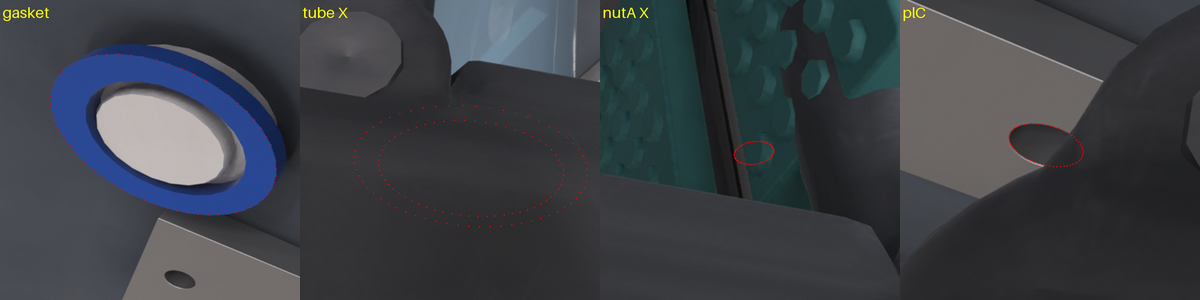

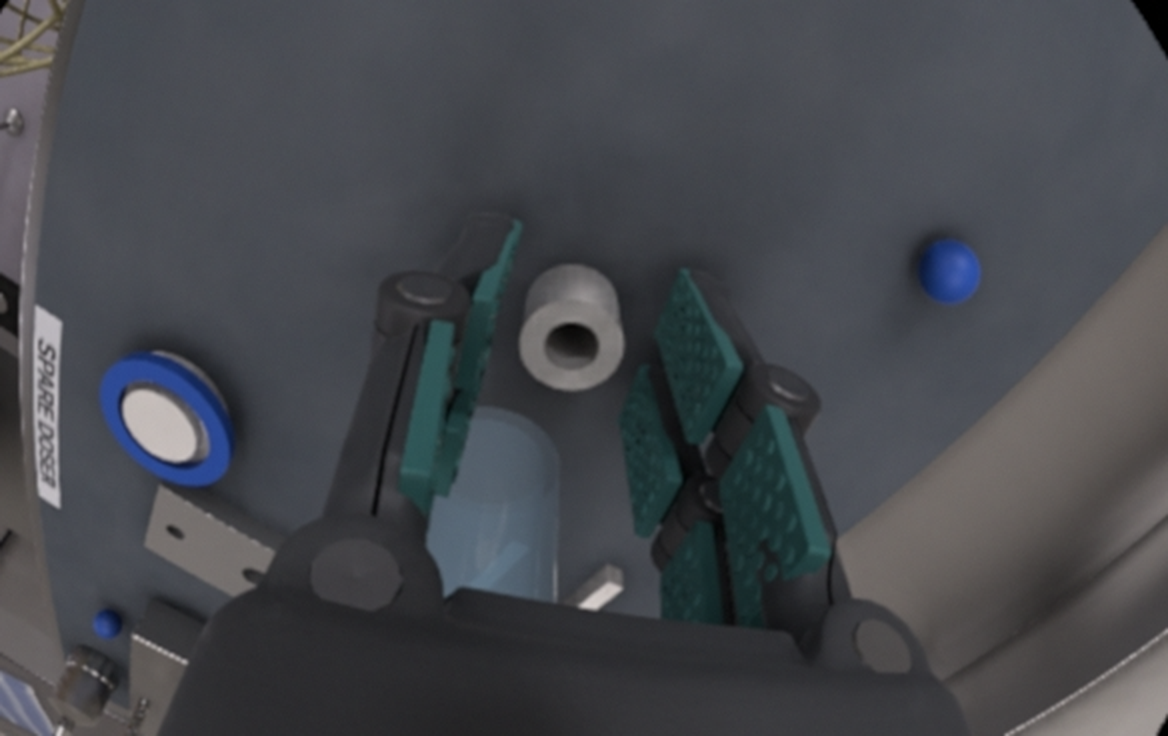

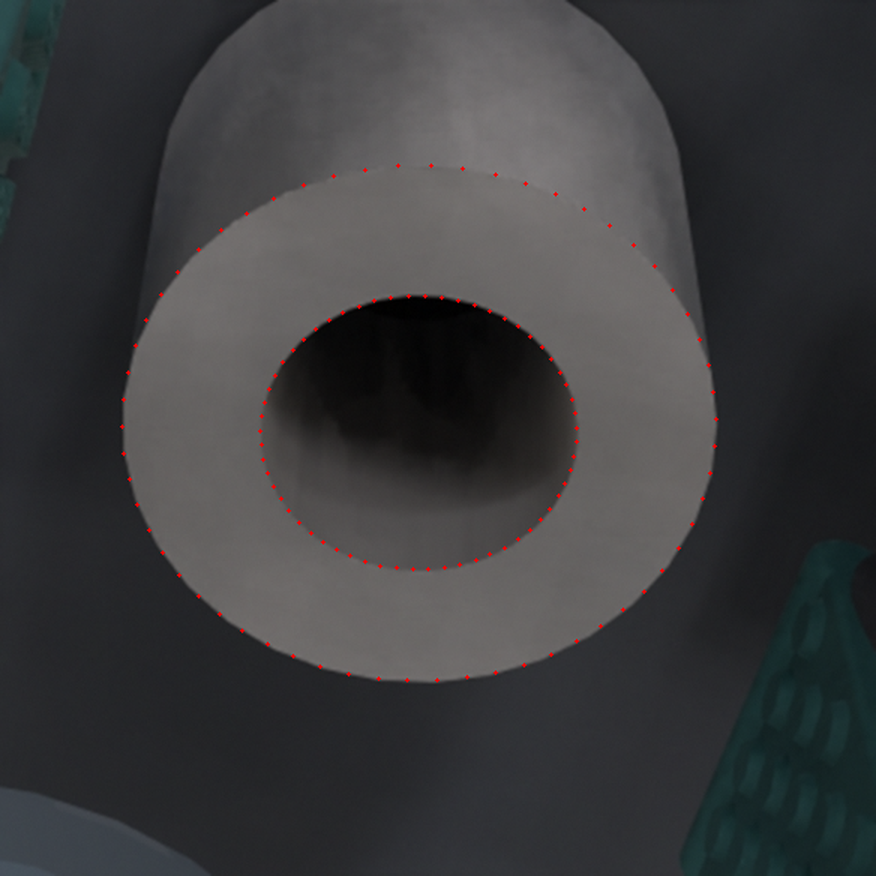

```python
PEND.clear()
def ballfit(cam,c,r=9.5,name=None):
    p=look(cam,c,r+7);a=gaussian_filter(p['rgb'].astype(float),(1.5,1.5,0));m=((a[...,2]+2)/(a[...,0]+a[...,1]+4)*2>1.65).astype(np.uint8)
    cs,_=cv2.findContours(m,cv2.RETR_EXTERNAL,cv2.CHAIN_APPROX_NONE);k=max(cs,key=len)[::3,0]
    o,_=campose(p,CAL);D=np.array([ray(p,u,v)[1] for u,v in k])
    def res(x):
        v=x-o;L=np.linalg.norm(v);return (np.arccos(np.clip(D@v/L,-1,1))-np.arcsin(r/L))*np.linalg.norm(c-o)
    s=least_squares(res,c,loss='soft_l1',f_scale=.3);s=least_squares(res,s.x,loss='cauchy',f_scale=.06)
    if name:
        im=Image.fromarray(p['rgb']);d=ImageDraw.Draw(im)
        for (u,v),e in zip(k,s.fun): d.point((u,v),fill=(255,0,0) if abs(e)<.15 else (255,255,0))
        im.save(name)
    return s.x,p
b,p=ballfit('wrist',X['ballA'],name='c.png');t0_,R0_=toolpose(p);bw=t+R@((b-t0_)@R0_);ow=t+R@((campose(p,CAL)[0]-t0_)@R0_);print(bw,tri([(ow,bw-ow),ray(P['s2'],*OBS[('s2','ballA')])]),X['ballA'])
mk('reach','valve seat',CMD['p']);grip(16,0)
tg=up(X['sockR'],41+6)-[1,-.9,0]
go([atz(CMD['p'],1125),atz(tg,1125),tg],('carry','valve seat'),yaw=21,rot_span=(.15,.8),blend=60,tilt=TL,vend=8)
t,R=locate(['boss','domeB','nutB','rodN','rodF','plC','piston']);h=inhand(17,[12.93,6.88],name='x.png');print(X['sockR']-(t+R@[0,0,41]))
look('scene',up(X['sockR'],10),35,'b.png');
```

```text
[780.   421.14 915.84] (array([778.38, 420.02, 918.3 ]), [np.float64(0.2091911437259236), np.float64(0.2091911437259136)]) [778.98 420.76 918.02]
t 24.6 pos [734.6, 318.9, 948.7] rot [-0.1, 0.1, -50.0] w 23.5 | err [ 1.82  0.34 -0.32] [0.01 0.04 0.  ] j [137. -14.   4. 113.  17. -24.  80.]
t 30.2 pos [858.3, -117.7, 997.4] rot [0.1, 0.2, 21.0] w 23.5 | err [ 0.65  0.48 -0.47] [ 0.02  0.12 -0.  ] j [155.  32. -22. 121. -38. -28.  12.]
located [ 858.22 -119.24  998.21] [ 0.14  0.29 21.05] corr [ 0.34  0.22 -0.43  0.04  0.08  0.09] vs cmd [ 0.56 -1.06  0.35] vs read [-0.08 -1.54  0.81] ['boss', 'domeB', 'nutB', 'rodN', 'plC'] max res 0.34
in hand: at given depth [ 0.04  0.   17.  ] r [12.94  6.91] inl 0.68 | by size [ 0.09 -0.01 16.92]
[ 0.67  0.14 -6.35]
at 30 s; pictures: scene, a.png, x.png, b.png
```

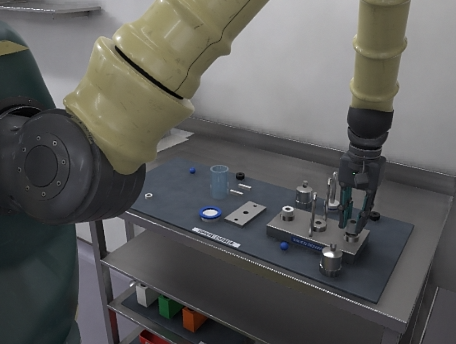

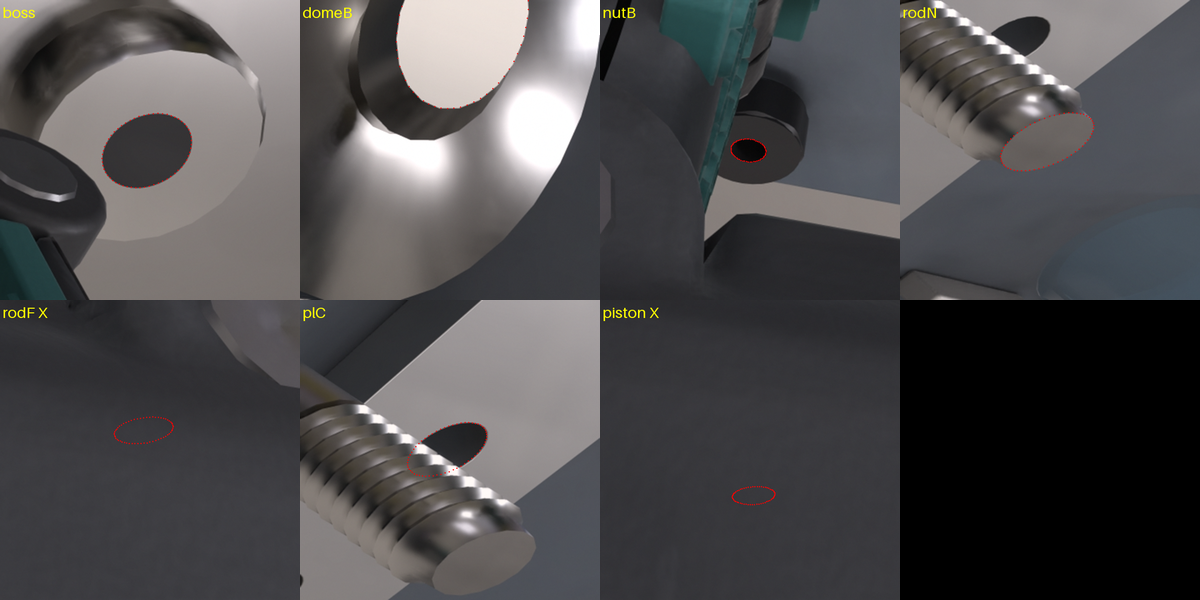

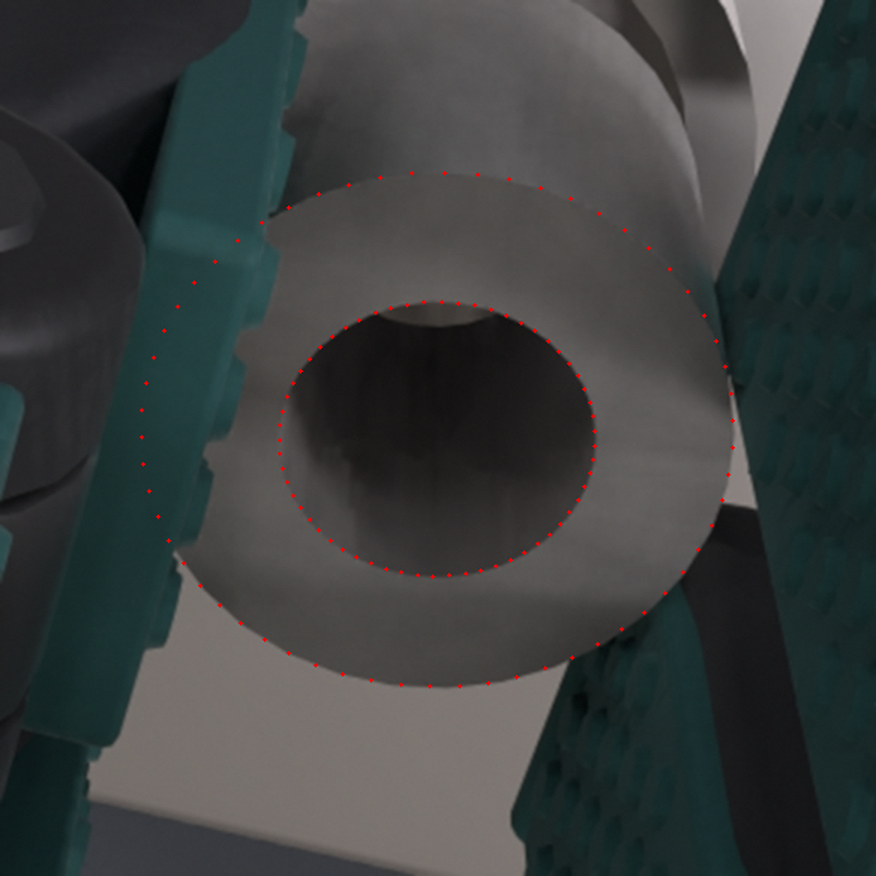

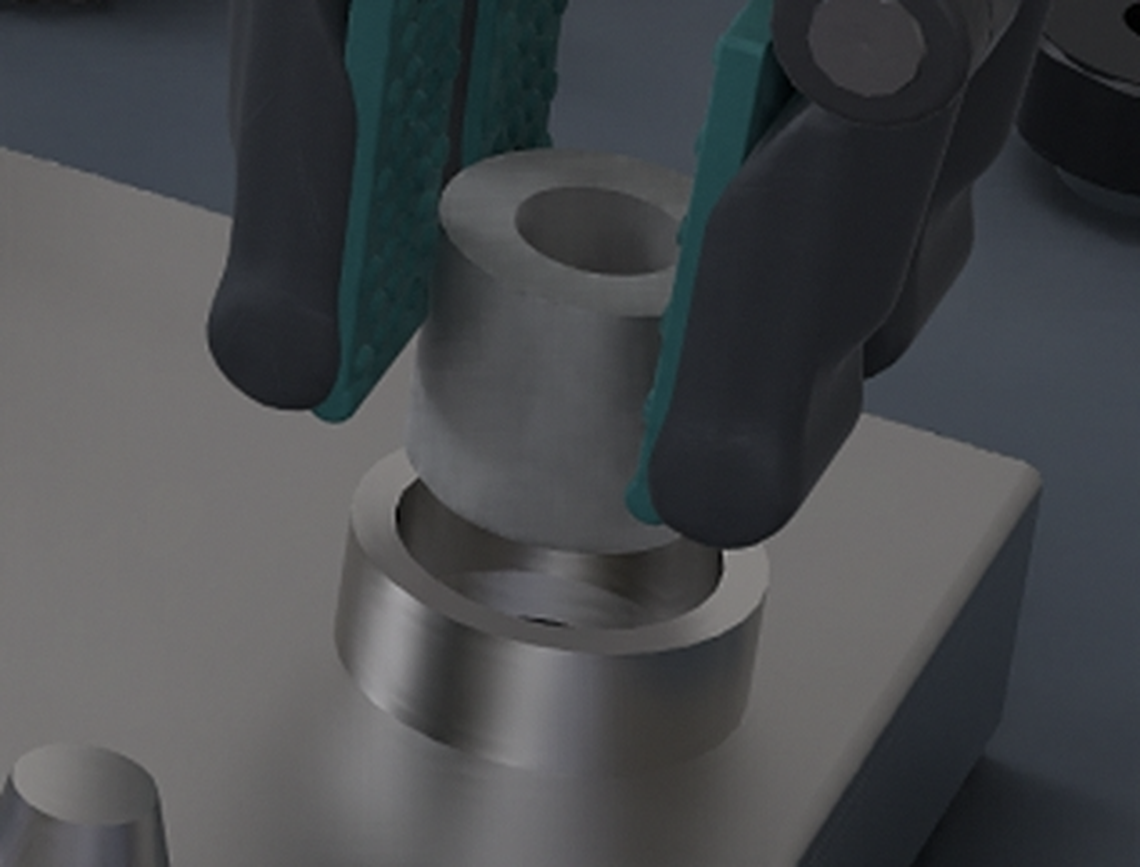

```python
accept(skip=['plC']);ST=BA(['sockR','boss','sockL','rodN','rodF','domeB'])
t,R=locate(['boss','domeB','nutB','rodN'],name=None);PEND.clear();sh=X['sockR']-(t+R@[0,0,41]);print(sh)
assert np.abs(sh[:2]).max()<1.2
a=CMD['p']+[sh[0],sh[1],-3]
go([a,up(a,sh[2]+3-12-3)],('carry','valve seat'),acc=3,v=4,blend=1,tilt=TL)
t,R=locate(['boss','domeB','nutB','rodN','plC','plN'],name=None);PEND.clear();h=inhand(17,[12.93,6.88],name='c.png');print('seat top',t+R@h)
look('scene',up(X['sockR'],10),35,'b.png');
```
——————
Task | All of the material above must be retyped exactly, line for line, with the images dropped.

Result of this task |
```python
PEND.clear()
def ballfit(cam,c,r=9.5,name=None):
    p=look(cam,c,r+7);a=gaussian_filter(p['rgb'].astype(float),(1.5,1.5,0));m=((a[...,2]+2)/(a[...,0]+a[...,1]+4)*2>1.65).astype(np.uint8)
    cs,_=cv2.findContours(m,cv2.RETR_EXTERNAL,cv2.CHAIN_APPROX_NONE);k=max(cs,key=len)[::3,0]
    o,_=campose(p,CAL);D=np.array([ray(p,u,v)[1] for u,v in k])
    def res(x):
        v=x-o;L=np.linalg.norm(v);return (np.arccos(np.clip(D@v/L,-1,1))-np.arcsin(r/L))*np.linalg.norm(c-o)
    s=least_squares(res,c,loss='soft_l1',f_scale=.3);s=least_squares(res,s.x,loss='cauchy',f_scale=.06)
    if name:
        im=Image.fromarray(p['rgb']);d=ImageDraw.Draw(im)
        for (u,v),e in zip(k,s.fun): d.point((u,v),fill=(255,0,0) if abs(e)<.15 else (255,255,0))
        im.save(name)
    return s.x,p
b,p=ballfit('wrist',X['ballA'],name='c.png');t0_,R0_=toolpose(p);bw=t+R@((b-t0_)@R0_);ow=t+R@((campose(p,CAL)[0]-t0_)@R0_);print(bw,tri([(ow,bw-ow),ray(P['s2'],*OBS[('s2','ballA')])]),X['ballA'])
mk('reach','valve seat',CMD['p']);grip(16,0)
tg=up(X['sockR'],41+6)-[1,-.9,0]
go([atz(CMD['p'],1125),atz(tg,1125),tg],('carry','valve seat'),yaw=21,rot_span=(.15,.8),blend=60,tilt=TL,vend=8)
t,R=locate(['boss','domeB','nutB','rodN','rodF','plC','piston']);h=inhand(17,[12.93,6.88],name='x.png');print(X['sockR']-(t+R@[0,0,41]))
look('scene',up(X['sockR'],10),35,'b.png');
```

```text
[780.   421.14 915.84] (array([778.38, 420.02, 918.3 ]), [np.float64(0.2091911437259236), np.float64(0.2091911437259136)]) [778.98 420.76 918.02]
t 24.6 pos [734.6, 318.9, 948.7] rot [-0.1, 0.1, -50.0] w 23.5 | err [ 1.82  0.34 -0.32] [0.01 0.04 0.  ] j [137. -14.   4. 113.  17. -24.  80.]
t 30.2 pos [858.3, -117.7, 997.4] rot [0.1, 0.2, 21.0] w 23.5 | err [ 0.65  0.48 -0.47] [ 0.02  0.12 -0.  ] j [155.  32. -22. 121. -38. -28.  12.]
located [ 858.22 -119.24  998.21] [ 0.14  0.29 21.05] corr [ 0.34  0.22 -0.43  0.04  0.08  0.09] vs cmd [ 0.56 -1.06  0.35] vs read [-0.08 -1.54  0.81] ['boss', 'domeB', 'nutB', 'rodN', 'plC'] max res 0.34
in hand: at given depth [ 0.04  0.   17.  ] r [12.94  6.91] inl 0.68 | by size [ 0.09 -0.01 16.92]
[ 0.67  0.14 -6.35]
at 30 s; pictures: scene, a.png, x.png, b.png
```





```python
accept(skip=['plC']);ST=BA(['sockR','boss','sockL','rodN','rodF','domeB'])
t,R=locate(['boss','domeB','nutB','rodN'],name=None);PEND.clear();sh=X['sockR']-(t+R@[0,0,41]);print(sh)
assert np.abs(sh[:2]).max()<1.2
a=CMD['p']+[sh[0],sh[1],-3]
go([a,up(a,sh[2]+3-12-3)],('carry','valve seat'),acc=3,v=4,blend=1,tilt=TL)
t,R=locate(['boss','domeB','nutB','rodN','plC','plN'],name=None);PEND.clear();h=inhand(17,[12.93,6.88],name='c.png');print('seat top',t+R@h)
look('scene',up(X['sockR'],10),35,'b.png');
```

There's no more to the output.